Molti avvenimenti importanti si svolgo­no nei giorni che seguono.

Il volo del tenente svedese Lundborg; la miracolosa scoperta del gruppo Mariano da parte dell'aviatore russo Chuknomsky e la travolgente corsa verso levante della nave russa Krassin. Alla fine di luglio gran parte dei naufraghi è salva a King's Bay ed il Governo Italiano decide di man­dare due idrovolanti più piccoli dei nostri per continuare lg esplorazioni con essi e con la nave Braganza a nord-est della Terra di N.E.

 

Così il 31 agosto arriviamo felicemen­te a Sesto Calende avendo terminato la nostra missione.

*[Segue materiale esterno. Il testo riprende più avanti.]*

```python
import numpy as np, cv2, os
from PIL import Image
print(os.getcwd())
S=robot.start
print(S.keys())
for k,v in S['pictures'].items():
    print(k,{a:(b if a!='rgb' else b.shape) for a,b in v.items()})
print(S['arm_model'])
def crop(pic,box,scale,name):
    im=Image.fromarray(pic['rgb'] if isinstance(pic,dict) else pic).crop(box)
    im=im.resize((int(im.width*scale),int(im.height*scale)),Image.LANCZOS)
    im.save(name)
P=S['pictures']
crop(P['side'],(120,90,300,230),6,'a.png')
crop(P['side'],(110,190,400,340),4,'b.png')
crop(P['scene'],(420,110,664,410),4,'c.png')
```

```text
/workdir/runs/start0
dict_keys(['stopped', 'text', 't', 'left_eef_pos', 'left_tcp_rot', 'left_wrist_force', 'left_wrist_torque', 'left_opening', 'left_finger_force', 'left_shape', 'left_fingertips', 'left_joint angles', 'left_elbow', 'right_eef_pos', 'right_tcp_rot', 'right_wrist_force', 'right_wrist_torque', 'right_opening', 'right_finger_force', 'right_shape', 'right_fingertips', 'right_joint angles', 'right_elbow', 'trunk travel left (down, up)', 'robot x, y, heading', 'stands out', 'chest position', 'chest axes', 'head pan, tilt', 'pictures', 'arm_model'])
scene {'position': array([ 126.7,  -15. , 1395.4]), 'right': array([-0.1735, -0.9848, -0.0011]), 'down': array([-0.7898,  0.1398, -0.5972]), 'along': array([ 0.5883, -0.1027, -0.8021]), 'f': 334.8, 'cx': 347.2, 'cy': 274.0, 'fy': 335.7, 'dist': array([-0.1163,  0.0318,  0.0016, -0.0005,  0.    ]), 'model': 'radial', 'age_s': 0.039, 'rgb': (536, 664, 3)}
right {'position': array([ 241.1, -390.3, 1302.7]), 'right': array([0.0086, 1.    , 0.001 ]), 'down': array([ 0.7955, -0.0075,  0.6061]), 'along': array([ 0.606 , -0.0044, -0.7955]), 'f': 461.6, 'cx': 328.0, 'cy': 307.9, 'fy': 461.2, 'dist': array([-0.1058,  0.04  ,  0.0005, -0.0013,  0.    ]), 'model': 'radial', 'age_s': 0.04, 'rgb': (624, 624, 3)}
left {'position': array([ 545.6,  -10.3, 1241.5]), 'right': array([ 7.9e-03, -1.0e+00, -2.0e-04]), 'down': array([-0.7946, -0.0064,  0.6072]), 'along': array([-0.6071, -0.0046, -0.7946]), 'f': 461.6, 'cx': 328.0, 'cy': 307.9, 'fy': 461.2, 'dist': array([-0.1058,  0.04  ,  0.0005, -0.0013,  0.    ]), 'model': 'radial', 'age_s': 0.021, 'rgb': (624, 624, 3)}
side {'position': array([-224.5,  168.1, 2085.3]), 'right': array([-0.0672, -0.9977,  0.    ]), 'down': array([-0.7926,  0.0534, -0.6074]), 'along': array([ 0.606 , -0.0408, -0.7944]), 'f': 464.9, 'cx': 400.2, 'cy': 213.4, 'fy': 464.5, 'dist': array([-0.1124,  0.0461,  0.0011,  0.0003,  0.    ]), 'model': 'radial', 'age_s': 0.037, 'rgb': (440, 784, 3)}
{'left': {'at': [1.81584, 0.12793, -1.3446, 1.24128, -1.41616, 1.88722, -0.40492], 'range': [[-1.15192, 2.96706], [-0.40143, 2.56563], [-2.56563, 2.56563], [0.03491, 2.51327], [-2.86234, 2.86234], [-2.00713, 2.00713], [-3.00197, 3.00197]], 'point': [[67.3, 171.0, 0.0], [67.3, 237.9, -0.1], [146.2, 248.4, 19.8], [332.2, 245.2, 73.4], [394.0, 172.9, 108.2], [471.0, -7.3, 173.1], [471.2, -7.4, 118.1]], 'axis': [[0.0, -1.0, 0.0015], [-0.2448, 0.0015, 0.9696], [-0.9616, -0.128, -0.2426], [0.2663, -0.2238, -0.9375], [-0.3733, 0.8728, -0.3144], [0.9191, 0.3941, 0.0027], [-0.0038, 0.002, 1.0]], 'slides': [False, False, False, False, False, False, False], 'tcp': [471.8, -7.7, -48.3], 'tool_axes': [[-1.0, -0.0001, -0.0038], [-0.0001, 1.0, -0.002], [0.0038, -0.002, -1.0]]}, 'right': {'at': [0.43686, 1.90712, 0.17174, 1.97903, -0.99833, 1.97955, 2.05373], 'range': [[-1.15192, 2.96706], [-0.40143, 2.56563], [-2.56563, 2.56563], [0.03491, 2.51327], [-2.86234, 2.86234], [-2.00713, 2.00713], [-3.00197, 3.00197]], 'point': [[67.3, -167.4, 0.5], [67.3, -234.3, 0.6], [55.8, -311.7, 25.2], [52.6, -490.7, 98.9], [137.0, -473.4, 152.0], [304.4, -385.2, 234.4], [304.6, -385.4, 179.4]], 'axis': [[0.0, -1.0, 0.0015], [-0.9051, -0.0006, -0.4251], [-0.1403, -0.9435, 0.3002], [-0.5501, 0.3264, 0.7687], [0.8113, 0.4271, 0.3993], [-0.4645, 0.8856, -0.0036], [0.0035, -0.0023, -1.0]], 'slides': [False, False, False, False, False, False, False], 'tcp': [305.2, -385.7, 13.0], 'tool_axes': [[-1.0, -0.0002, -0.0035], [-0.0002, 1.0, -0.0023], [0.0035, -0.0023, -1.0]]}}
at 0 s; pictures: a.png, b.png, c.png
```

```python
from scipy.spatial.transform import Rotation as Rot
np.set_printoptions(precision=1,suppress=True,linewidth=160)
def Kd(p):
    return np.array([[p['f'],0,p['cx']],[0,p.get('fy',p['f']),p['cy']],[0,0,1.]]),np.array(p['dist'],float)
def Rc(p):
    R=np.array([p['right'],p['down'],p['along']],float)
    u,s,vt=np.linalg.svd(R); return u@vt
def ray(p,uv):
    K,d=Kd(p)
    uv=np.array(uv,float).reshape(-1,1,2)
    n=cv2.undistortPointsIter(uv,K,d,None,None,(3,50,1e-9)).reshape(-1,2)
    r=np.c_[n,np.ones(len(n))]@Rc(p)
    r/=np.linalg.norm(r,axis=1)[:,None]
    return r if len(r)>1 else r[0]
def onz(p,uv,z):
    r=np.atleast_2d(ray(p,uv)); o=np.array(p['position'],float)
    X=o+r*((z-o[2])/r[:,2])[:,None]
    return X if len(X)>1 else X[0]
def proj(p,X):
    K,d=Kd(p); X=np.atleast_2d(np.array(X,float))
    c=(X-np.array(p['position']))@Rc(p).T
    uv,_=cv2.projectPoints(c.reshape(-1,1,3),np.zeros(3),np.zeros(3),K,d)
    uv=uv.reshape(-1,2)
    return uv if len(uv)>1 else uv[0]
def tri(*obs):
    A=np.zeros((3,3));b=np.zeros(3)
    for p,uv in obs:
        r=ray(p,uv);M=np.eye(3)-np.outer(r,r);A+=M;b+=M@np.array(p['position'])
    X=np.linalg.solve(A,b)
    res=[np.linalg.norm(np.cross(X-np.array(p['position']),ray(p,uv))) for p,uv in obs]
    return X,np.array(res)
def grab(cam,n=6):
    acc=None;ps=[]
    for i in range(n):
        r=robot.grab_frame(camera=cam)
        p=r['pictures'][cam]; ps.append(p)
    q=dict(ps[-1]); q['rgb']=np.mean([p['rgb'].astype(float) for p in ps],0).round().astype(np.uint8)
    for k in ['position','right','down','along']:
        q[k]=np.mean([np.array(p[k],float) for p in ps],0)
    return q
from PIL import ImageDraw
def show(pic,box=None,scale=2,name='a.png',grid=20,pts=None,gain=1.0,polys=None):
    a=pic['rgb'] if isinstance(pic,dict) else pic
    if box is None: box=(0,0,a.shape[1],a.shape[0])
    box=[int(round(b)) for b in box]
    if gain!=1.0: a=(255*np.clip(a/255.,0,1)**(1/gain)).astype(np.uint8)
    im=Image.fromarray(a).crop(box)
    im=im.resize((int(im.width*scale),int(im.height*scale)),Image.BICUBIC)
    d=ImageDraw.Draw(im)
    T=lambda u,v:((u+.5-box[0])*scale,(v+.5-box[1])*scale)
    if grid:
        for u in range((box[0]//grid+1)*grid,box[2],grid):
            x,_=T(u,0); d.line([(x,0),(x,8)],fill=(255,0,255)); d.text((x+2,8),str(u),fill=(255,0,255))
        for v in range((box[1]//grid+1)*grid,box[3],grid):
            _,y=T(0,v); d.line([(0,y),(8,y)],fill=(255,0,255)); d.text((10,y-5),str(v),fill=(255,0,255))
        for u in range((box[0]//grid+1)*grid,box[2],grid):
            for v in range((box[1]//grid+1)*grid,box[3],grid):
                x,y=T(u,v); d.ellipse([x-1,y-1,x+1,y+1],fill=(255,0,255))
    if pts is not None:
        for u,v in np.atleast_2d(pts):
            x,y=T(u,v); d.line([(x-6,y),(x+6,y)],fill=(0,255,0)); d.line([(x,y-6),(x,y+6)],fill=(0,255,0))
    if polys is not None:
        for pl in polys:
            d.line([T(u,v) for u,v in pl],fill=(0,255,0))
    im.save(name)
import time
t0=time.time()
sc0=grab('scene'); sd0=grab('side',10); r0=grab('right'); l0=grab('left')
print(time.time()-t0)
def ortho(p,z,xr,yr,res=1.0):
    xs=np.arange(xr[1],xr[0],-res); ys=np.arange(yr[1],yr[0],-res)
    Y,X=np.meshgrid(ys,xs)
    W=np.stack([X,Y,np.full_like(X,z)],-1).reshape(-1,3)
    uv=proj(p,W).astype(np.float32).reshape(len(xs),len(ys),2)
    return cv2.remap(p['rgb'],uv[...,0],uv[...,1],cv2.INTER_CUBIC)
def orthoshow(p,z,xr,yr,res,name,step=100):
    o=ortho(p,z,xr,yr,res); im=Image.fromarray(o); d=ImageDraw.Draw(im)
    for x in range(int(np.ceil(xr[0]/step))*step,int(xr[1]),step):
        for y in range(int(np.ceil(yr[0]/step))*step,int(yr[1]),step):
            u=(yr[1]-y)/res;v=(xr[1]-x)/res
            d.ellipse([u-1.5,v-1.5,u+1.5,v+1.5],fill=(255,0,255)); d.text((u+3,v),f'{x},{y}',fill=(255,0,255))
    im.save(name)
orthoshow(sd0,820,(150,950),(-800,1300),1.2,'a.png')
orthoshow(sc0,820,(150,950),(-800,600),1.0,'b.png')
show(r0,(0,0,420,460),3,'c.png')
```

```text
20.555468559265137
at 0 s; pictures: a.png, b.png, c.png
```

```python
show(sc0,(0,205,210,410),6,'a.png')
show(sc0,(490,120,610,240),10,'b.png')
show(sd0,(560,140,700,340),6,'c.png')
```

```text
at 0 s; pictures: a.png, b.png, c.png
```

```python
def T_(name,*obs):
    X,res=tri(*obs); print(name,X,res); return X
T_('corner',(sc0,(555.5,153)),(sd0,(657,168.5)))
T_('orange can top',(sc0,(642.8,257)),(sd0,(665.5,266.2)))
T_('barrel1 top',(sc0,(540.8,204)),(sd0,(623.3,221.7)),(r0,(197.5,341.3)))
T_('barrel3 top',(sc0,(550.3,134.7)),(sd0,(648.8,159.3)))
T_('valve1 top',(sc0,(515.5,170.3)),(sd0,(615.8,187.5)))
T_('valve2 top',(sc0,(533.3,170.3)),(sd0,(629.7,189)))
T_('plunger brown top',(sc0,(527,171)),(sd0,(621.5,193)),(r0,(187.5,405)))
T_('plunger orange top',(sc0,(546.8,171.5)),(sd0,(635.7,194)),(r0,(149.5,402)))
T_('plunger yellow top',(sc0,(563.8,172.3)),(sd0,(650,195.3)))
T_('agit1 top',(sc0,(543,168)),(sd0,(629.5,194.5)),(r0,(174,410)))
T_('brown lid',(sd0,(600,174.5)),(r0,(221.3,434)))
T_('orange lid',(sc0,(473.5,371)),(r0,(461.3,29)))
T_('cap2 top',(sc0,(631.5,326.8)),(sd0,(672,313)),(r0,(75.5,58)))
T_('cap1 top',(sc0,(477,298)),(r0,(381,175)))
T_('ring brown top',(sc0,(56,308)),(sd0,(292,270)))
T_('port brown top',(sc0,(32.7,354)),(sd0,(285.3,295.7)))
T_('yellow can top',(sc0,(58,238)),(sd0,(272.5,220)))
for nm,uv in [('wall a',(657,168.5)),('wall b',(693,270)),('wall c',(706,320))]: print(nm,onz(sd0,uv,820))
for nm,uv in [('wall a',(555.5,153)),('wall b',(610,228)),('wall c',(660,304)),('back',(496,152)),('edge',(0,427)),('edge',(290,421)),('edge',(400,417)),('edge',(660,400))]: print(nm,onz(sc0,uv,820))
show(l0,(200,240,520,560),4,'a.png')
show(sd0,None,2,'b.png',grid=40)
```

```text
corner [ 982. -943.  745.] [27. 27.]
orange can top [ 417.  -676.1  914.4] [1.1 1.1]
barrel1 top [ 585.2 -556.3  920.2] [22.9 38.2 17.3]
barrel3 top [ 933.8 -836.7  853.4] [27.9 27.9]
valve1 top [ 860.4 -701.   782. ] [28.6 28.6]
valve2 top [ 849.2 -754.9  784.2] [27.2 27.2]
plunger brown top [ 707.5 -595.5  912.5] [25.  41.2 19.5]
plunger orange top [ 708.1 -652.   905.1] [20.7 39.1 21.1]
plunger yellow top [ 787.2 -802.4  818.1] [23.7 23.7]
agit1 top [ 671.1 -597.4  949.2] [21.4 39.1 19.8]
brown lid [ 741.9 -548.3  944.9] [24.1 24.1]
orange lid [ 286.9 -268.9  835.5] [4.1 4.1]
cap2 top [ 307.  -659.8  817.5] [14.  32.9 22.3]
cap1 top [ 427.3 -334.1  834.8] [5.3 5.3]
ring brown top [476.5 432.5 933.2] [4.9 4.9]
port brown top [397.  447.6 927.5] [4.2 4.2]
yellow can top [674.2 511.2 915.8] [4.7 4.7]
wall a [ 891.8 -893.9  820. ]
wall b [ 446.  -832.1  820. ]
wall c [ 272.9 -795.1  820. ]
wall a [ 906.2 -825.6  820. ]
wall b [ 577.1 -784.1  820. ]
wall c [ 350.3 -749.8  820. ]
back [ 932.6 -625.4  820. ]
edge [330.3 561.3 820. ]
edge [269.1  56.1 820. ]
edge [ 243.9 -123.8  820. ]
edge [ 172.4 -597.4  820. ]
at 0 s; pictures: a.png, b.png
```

Il bilancio è invero invidiabile. Il no­stro S.55 ha effettuato per primo la tra­versata della Lapponia e del Mare di Ba­rents mai tentata in precedenza ed ha rag­giunto ancora per primo la Baia del Re;

ha scoperto i naufraghi della Tenda Rossa dando in tal modo il via per lo svolgimen­to di tutte le conseguenti operazioni di ricerca e di salvataggio; ha rifornito i nau­fraghi con circa 500 chilogrammi di mate­riali e viveri; ha compiuto un numero di ore di volo superiore a quello di tutti gli altri 'apparecchi (120 ore) delle quali circa 30 sulle regioni dei ghiacci; è rientrato in­fine in Patria coi propri mezzi in perfetta efficienza di volo dopo aver percorso circa 18.000 chilometri attraverso difficoltà non comuni.

 

 

 

(*) Hummock: accumuli di lastroni di ghiaccio del pack polare che possono raggiungere lo spessore di decine di metri.